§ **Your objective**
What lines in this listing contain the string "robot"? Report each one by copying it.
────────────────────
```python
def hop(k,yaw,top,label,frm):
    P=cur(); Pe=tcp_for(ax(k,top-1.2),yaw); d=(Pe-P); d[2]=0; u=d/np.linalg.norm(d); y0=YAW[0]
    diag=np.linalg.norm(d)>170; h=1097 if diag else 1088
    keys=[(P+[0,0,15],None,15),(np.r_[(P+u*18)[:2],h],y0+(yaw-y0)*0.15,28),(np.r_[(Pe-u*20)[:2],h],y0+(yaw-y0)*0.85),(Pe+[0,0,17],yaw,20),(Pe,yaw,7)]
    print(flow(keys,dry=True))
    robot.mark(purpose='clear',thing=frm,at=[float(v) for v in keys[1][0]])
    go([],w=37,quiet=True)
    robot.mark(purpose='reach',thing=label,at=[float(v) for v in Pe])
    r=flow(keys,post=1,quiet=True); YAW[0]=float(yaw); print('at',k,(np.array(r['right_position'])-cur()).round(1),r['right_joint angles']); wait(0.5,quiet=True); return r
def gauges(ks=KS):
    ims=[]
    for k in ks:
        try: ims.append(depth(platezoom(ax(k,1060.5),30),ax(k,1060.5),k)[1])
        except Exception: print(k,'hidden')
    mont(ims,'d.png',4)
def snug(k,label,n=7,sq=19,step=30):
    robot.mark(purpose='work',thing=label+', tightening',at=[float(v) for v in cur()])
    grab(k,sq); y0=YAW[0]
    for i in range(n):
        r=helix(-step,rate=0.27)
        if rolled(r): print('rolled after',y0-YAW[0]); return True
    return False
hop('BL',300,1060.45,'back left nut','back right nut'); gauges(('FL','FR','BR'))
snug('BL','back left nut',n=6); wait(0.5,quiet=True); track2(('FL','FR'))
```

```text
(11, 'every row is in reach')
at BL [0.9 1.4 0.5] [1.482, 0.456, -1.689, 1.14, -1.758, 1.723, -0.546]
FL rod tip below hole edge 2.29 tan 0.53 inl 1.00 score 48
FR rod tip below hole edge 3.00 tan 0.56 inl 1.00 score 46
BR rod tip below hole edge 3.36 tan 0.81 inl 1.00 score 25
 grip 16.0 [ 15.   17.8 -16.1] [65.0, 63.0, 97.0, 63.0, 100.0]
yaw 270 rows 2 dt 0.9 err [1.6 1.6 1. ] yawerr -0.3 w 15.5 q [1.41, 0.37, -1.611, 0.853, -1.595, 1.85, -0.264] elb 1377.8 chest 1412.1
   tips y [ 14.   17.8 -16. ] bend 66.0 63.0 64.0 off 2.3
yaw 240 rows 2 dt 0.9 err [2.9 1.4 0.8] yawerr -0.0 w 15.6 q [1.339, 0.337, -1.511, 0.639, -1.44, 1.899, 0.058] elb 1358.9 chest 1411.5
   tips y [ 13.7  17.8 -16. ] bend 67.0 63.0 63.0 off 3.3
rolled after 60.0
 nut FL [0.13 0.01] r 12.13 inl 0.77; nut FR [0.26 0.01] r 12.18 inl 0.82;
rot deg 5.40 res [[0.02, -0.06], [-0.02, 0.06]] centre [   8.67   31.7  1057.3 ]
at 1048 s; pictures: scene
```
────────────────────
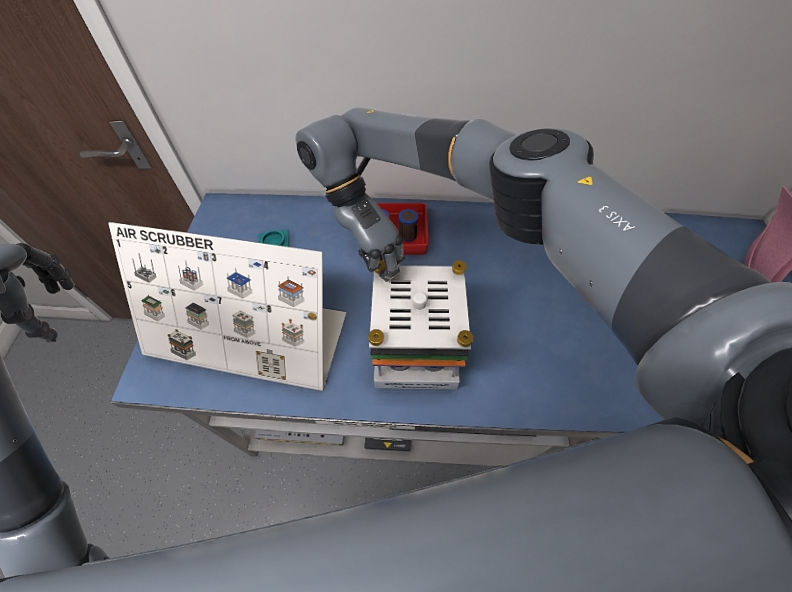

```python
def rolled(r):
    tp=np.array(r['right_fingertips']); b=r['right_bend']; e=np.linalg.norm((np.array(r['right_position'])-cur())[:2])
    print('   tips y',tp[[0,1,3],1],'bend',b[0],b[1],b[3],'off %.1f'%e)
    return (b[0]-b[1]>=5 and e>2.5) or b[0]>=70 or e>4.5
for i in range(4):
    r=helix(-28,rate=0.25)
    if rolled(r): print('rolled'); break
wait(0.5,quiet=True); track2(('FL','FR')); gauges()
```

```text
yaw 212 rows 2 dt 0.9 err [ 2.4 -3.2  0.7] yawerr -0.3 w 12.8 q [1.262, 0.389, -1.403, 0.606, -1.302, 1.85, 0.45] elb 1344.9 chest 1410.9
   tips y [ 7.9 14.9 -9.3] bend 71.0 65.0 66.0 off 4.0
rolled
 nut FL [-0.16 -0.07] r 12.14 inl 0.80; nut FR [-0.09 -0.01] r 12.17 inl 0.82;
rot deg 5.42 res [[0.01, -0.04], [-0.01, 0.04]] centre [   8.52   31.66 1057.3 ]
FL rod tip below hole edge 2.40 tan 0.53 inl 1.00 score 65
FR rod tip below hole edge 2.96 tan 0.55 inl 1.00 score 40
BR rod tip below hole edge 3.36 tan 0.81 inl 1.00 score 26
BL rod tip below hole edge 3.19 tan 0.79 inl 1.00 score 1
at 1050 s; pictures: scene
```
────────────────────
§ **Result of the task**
    robot.mark(purpose='clear',thing=frm,at=[float(v) for v in keys[1][0]])
    robot.mark(purpose='reach',thing=label,at=[float(v) for v in Pe])
    robot.mark(purpose='work',thing=label+', tightening',at=[float(v) for v in cur()])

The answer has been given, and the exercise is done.